Danny was not known to be an exceptionally neat person and yet, if the official version is to be believed, his clothes were laid out neatly on the bottom of the bed. No reporter notes or files were found in the room. More importantly this man, who was acutely depressed and acting to end his life, took the time to take towels from the towel ring and attempt to wipe up the blood from the bathroom floor before placing the stained towels under the sink.
A terse suicide note was also found at the scene consisting of very few words. Friends and family stated that this was unlike Casolaro's florid writing style where descriptive phrases often covered whole paragraphs. The note also included a statement about "God letting him in" that went against the grain of his religious upbringing.

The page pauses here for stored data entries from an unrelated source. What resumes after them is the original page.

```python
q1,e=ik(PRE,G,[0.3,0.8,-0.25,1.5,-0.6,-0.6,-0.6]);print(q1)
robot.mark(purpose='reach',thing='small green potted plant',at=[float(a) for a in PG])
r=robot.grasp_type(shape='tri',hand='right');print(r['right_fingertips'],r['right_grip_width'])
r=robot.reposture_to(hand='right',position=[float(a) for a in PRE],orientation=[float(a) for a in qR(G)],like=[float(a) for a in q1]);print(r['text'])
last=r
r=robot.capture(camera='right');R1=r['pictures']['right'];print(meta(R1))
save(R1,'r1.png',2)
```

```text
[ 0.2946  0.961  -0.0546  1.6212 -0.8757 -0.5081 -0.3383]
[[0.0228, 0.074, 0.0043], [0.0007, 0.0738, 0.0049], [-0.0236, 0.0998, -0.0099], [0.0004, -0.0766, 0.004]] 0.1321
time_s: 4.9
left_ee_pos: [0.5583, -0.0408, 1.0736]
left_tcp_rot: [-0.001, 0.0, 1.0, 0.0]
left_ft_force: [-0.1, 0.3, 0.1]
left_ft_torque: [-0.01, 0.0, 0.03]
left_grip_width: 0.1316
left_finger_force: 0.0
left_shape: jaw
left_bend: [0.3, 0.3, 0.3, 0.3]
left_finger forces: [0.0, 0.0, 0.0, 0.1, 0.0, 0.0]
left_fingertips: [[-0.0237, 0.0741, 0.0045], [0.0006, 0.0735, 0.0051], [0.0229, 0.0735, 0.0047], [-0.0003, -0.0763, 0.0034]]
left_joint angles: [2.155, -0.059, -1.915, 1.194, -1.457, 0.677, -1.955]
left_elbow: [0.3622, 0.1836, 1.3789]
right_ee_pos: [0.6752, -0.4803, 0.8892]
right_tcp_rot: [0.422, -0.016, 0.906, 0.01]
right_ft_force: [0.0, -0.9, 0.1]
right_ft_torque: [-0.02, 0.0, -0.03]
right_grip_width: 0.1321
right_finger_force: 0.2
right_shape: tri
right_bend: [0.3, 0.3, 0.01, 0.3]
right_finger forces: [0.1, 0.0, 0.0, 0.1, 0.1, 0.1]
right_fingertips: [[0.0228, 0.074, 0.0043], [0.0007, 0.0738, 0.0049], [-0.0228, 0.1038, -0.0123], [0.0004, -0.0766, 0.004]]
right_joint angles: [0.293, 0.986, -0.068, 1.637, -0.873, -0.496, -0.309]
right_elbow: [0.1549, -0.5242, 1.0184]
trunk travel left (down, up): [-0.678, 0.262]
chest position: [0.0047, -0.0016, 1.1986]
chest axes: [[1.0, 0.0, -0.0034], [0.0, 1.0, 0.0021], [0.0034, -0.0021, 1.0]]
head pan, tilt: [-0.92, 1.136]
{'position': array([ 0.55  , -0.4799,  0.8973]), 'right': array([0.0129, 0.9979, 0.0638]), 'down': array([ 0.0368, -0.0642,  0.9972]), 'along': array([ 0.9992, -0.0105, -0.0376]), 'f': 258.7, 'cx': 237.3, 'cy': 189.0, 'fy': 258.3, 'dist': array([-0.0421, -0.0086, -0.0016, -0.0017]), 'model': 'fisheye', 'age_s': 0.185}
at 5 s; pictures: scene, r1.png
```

Danny had told his brother that he had been receiving threatening phone calls and he told Tony, "If anything happens to me, don't believe it was an accident". These revealing conversations, coupled with the fact that authorities embalmed his brother's body on a Sunday before notifying the Casolaro family in violation of West Virginia, law led Dr. Casolaro's to reject the ruling of suicide by authorities just days after Danny's death. Danny also relayed his fears to some of his associates and to FBI agent, Thomas Gates, who was investigating an international arms dealer named Robert Booth Nichols, one of Casolaro's sources on the Inslaw case. Following his murder, these people came forward and testified before congressional committees.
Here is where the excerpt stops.